A Coincidence Problem: How to Flow from N=2 SQCD to N=1 SQCD

TL;DR

This paper investigates how to smoothly transition from N=2 to N=1 super-QCD by selecting specific vacua in the moduli space, addressing a longstanding problem with quantum effects altering the classical breaking mechanism.

Contribution

It proposes a method to achieve the N=2 to N=1 flow by choosing particular superpotentials and vacua, extending the gauge group to U(n_c), and identifying coincidence points in the moduli space.

Findings

Identified the exact location of coincidence vacua in the moduli space.

Determined the factorization of the Seiberg-Witten curve at these vacua.

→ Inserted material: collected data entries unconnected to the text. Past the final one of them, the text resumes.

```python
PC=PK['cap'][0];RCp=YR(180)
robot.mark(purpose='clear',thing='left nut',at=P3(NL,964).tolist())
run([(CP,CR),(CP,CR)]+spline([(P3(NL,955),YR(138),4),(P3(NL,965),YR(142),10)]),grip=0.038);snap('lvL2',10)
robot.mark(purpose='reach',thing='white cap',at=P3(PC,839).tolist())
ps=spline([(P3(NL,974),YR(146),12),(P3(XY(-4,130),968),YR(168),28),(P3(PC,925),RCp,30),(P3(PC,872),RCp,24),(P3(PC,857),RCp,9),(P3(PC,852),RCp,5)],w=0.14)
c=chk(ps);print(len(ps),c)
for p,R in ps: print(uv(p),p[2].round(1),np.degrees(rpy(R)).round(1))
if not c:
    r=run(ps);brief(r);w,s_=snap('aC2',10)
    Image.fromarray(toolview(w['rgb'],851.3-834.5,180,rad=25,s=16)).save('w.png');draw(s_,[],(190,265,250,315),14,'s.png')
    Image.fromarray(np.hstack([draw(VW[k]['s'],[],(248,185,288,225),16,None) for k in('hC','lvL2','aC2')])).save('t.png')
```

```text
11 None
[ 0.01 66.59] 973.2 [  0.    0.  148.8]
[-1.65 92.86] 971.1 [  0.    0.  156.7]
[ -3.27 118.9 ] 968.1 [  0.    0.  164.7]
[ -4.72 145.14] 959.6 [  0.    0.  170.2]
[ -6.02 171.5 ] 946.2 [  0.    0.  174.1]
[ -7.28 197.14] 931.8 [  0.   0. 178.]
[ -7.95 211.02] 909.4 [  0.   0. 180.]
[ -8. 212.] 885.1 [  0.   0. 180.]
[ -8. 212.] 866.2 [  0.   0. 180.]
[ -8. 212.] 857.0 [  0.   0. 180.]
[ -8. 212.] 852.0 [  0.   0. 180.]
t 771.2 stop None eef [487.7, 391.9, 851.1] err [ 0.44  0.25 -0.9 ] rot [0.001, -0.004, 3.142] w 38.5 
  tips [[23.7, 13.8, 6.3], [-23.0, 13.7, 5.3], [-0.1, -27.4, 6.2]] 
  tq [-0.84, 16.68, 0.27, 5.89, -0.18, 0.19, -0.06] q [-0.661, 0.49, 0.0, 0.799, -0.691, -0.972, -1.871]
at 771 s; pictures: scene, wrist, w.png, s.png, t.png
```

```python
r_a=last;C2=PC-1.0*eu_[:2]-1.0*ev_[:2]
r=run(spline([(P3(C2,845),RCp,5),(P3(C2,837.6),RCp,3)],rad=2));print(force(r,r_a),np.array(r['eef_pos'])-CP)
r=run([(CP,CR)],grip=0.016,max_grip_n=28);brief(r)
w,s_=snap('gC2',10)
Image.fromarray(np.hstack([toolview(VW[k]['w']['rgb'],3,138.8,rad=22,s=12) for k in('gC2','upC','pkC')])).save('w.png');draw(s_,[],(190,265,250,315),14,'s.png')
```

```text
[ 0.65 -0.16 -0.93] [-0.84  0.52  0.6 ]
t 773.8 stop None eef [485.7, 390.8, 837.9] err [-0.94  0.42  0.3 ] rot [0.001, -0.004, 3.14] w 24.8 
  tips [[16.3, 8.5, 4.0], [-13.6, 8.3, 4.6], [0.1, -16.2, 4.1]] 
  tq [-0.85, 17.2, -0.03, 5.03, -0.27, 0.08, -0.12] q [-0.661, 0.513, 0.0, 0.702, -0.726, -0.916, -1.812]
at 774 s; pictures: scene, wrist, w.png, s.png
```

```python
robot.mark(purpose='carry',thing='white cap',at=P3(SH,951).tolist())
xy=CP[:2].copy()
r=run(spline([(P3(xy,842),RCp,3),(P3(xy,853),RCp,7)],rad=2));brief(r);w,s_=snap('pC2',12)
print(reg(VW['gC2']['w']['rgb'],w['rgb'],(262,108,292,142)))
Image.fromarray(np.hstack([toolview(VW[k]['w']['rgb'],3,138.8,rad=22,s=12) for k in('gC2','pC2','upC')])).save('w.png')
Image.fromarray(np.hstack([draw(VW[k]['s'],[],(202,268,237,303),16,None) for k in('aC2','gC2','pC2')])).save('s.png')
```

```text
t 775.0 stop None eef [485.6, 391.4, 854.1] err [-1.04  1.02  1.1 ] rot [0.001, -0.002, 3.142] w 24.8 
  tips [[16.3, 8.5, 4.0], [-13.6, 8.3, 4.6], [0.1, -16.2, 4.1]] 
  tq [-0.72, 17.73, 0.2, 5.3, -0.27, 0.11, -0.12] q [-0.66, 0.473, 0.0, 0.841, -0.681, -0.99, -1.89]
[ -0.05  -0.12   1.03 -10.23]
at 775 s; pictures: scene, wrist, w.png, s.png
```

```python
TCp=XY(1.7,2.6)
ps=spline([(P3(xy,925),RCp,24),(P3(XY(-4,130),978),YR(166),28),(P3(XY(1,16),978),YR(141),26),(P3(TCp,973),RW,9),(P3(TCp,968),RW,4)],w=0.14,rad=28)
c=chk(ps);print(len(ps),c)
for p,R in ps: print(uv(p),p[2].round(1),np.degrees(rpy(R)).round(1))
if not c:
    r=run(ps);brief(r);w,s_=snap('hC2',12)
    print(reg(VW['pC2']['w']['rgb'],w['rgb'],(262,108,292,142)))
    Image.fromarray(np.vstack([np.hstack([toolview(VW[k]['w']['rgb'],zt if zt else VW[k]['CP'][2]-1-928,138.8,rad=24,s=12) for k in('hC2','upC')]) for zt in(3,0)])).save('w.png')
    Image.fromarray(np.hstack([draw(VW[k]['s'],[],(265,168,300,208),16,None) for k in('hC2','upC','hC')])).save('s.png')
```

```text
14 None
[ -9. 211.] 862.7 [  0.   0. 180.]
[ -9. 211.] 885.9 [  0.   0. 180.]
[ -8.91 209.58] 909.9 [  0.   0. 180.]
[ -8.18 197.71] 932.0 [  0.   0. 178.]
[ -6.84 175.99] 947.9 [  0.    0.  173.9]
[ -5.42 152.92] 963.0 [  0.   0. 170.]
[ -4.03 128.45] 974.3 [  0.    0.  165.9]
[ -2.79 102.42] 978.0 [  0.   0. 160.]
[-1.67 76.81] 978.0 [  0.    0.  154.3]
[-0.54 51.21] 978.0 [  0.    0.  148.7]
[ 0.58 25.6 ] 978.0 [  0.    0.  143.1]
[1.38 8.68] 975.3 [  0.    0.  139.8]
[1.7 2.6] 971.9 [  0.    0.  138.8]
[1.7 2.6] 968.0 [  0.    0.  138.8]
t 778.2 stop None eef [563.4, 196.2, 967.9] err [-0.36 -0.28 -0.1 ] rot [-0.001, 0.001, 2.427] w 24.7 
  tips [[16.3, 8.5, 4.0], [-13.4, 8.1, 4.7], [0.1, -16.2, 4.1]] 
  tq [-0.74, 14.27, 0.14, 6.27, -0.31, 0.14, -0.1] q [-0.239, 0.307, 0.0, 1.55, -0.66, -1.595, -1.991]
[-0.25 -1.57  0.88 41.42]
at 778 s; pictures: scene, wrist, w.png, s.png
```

Supported the flow from N=2 to N=1 SQCD with theoretical arguments.

Abstract

We discuss, and propose a solution for, a still unresolved problem regarding the breaking from $\N=2$ super-QCD to $\N=1$ super-QCD. A mass term $W=\mu \Tr \Phi^2 / 2$ for the adjoint field, which classically does the required breaking perfectly, quantum mechanically leads to a relevant operator that, in the infrared, makes the theory flow away from pure $\N=1$ SQCD. To avoid this problem, we first need to extend the theory from $\SU (n_c)$ to $\U (n_c)$. We then look for the quantum generalization of the condition $W^{\prime}(m)=0$, that is, the coincidence between a root of the derivative of the superpotential $W(\phi)$ and the mass $m$ of the quarks. There are $2n_c -n_f$ of such points in the moduli space. We suggest that with an opportune choice of superpotential, that selects one of these coincidence vacua in the moduli space, it is possible to flow from $\N=2$ SQCD to $\N=1$ SQCD. Various arguments support this claim. In particular, we shall determine the exact location in the moduli space of these coincidence vacua and the precise factorization of the SW curve.